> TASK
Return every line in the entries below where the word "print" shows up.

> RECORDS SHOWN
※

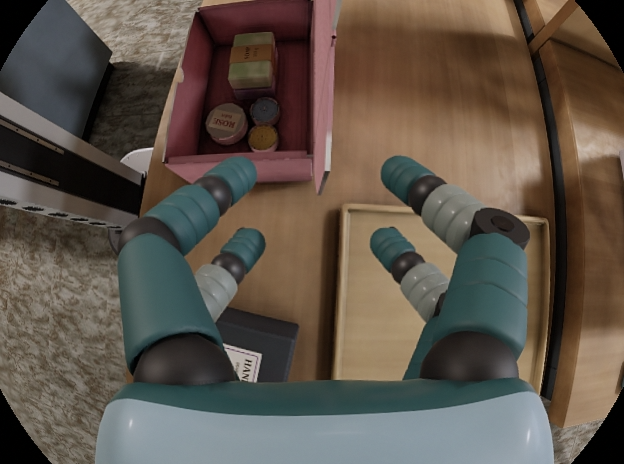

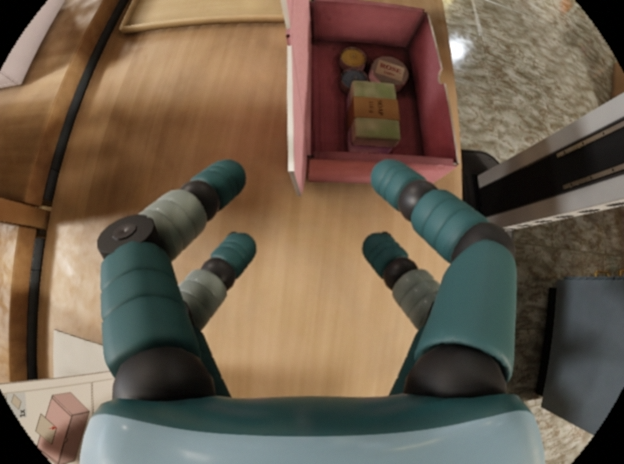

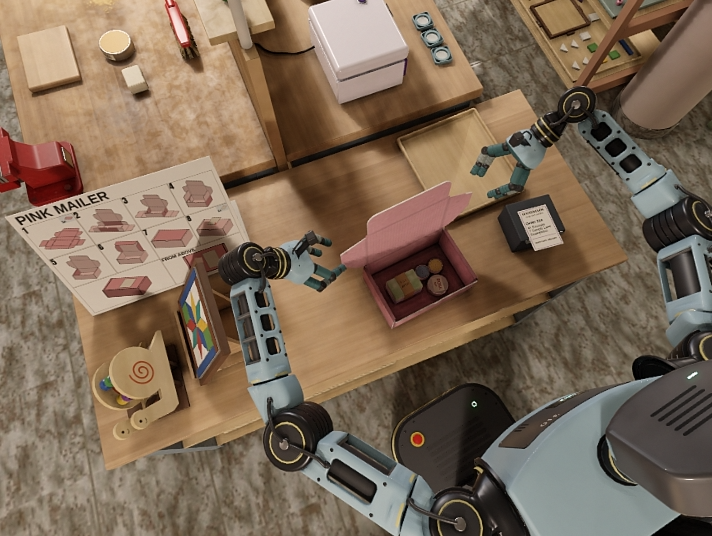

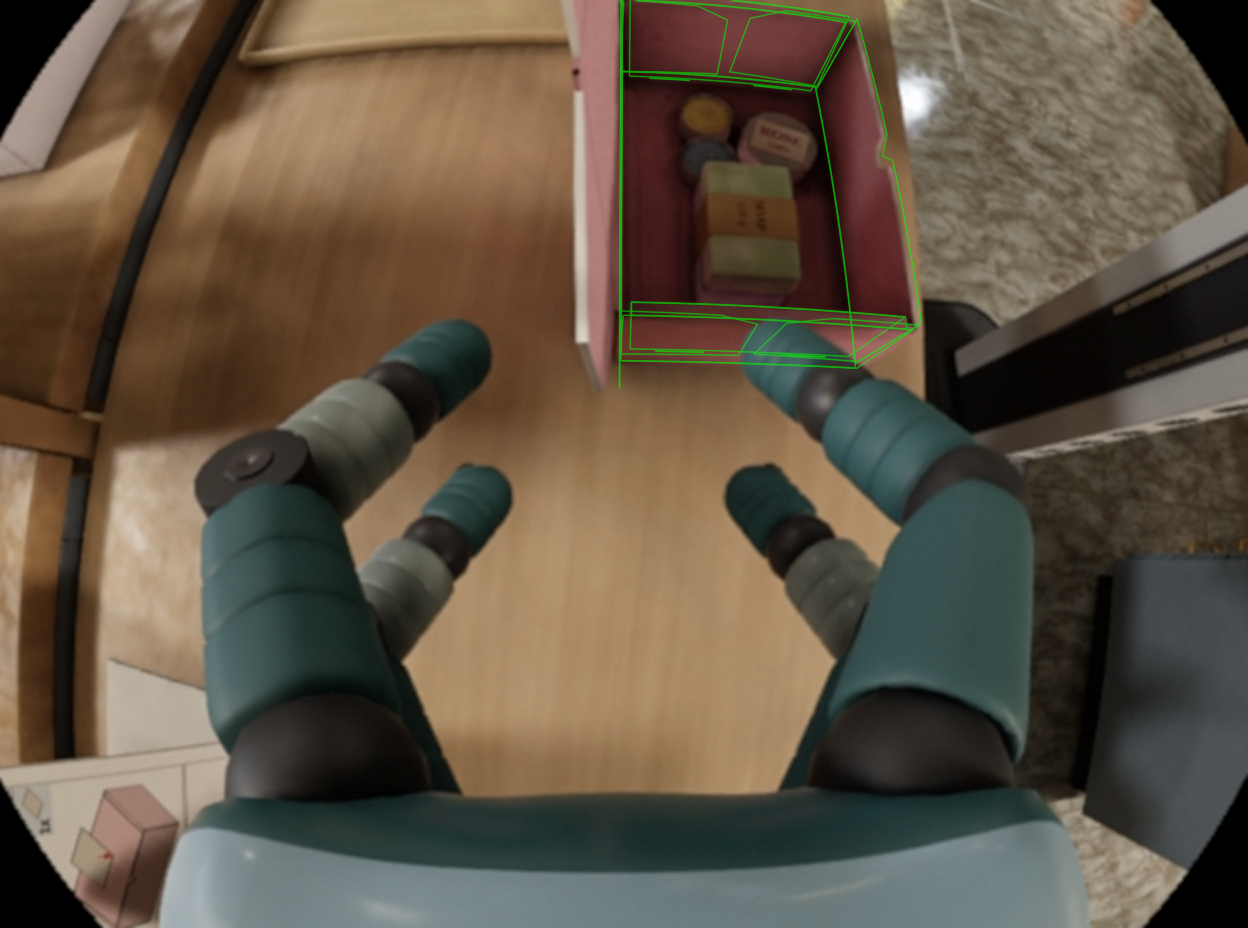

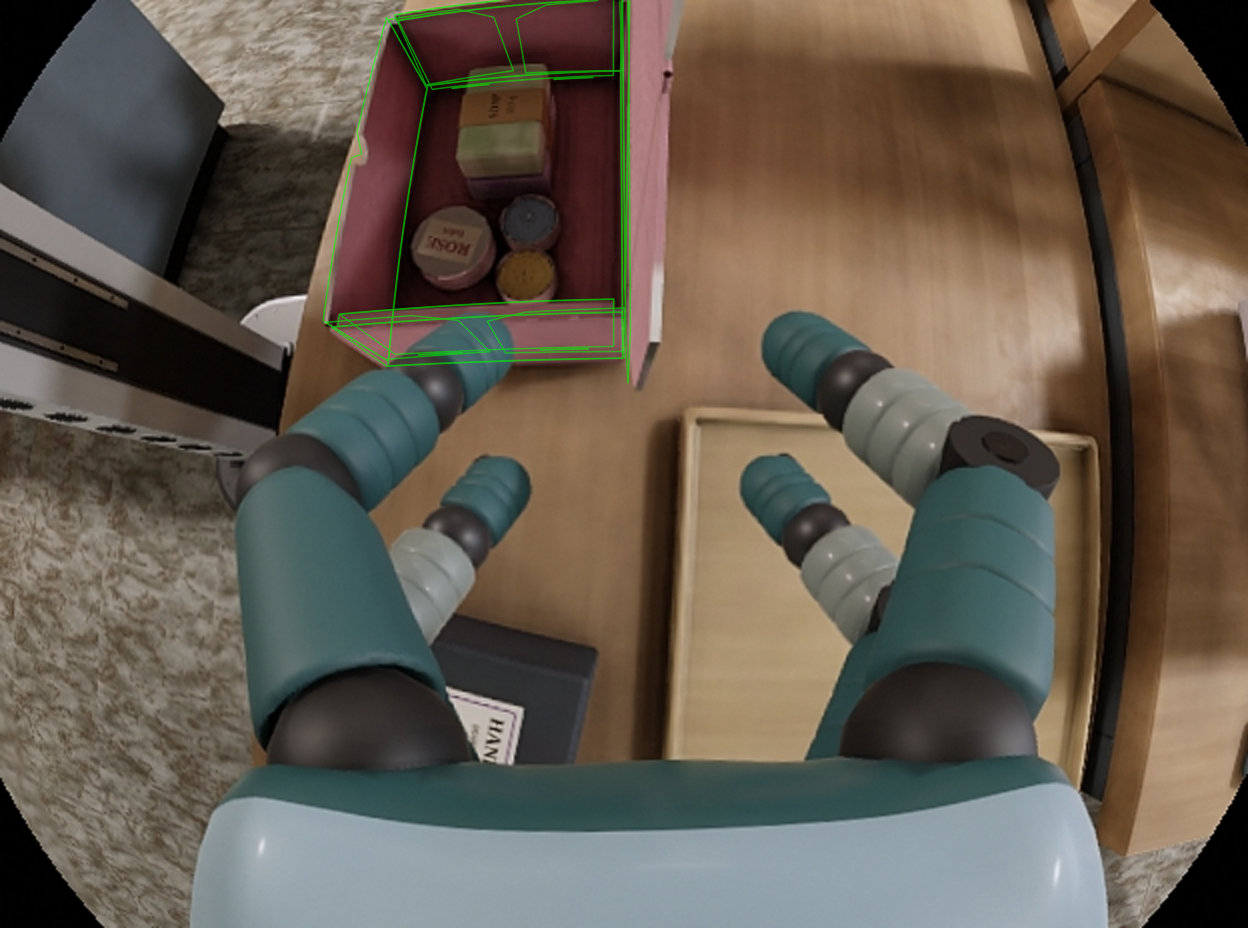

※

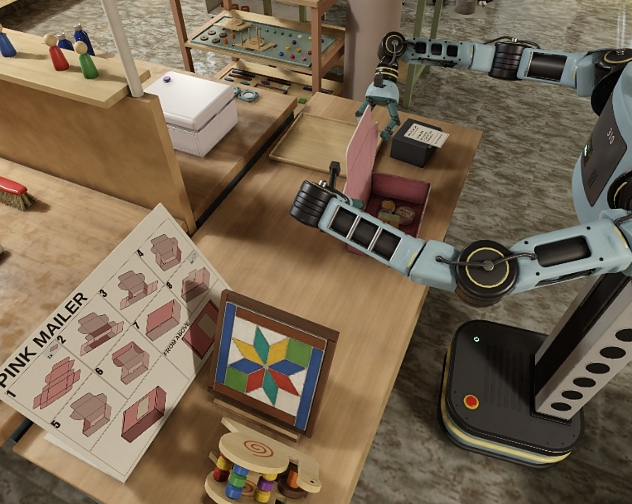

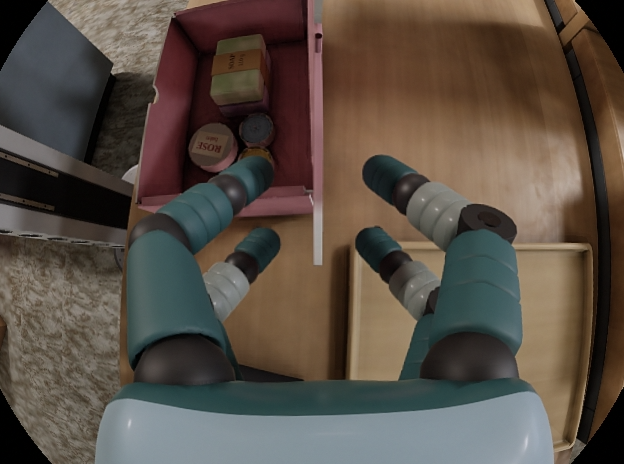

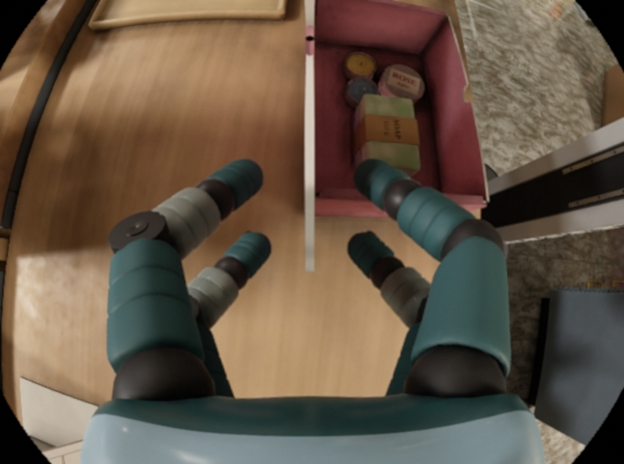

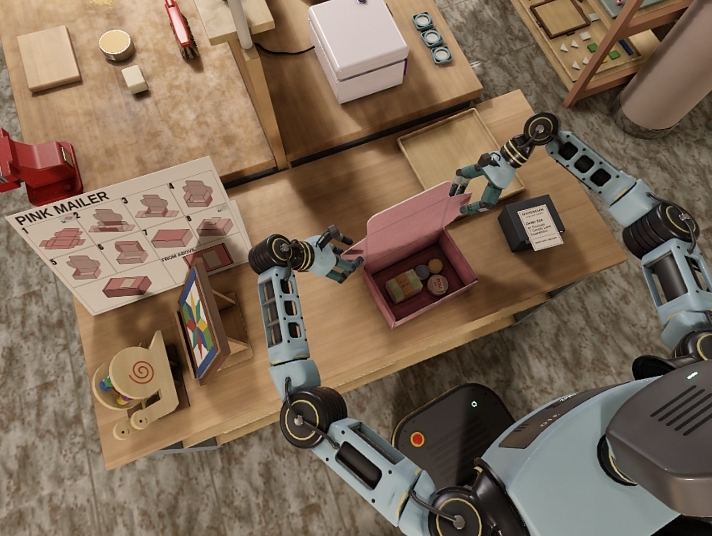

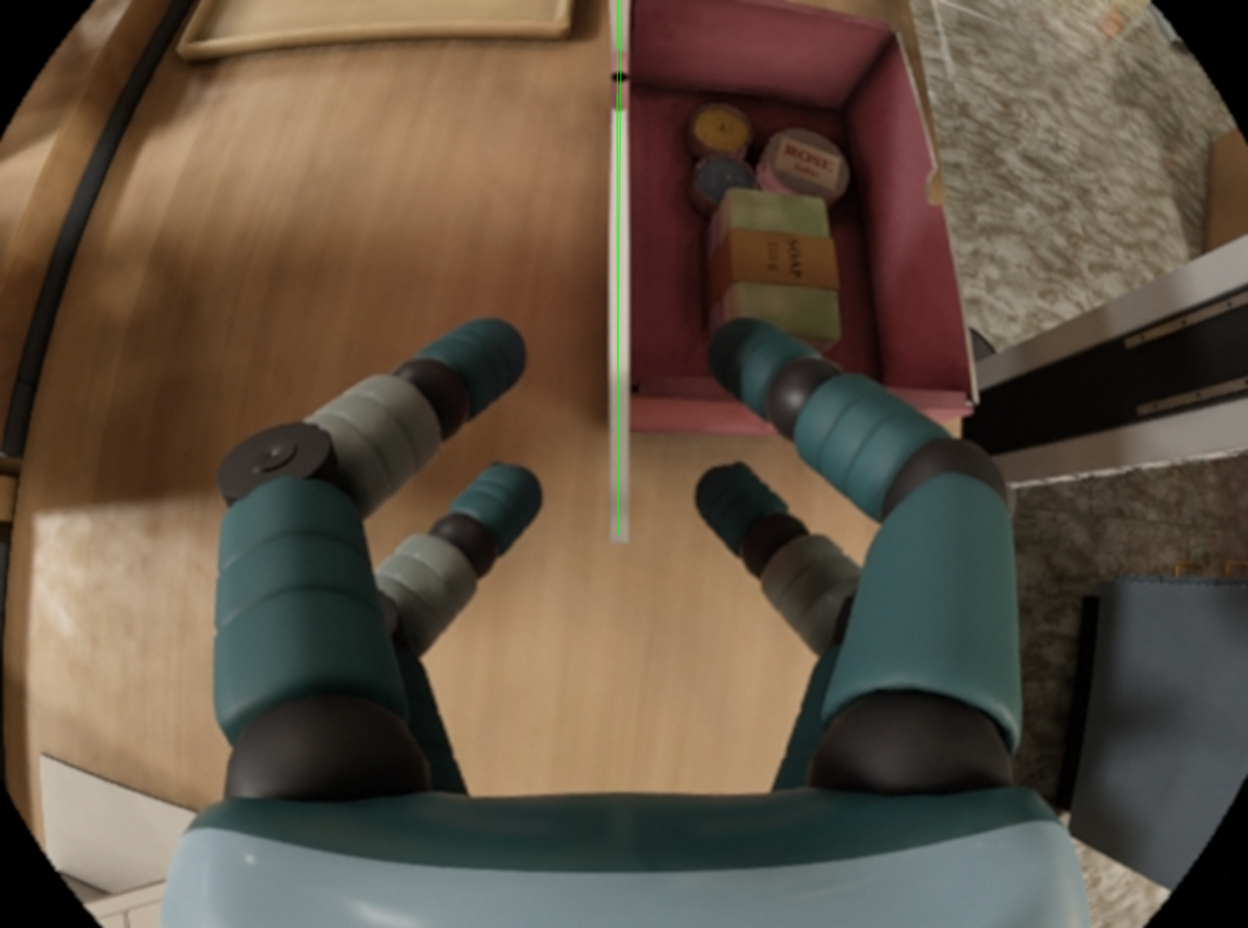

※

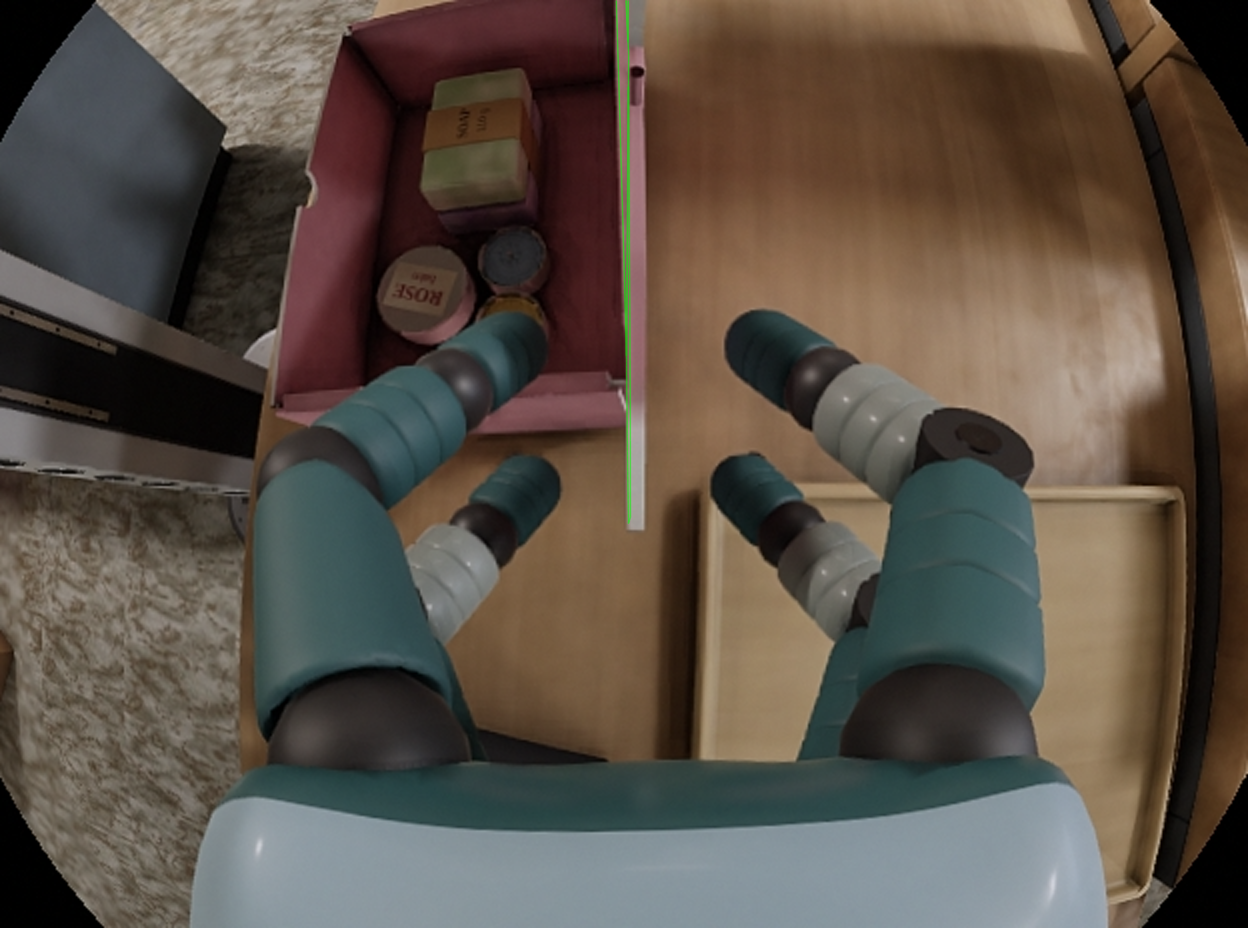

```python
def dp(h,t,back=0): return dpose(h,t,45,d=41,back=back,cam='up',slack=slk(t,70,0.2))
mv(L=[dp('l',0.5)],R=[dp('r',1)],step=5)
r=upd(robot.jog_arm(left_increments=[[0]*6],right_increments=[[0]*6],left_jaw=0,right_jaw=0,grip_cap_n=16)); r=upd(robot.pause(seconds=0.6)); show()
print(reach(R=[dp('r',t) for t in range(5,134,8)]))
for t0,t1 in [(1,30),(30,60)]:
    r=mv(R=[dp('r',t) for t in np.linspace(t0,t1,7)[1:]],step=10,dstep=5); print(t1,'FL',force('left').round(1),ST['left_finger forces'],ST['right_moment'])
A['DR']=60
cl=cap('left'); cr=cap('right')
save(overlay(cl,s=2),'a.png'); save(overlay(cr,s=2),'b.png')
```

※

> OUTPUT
print(reach(R=[dp('r',t) for t in range(5,134,8)]))
    r=mv(R=[dp('r',t) for t in np.linspace(t0,t1,7)[1:]],step=10,dstep=5); print(t1,'FL',force('left').round(1),ST['left_finger forces'],ST['right_moment'])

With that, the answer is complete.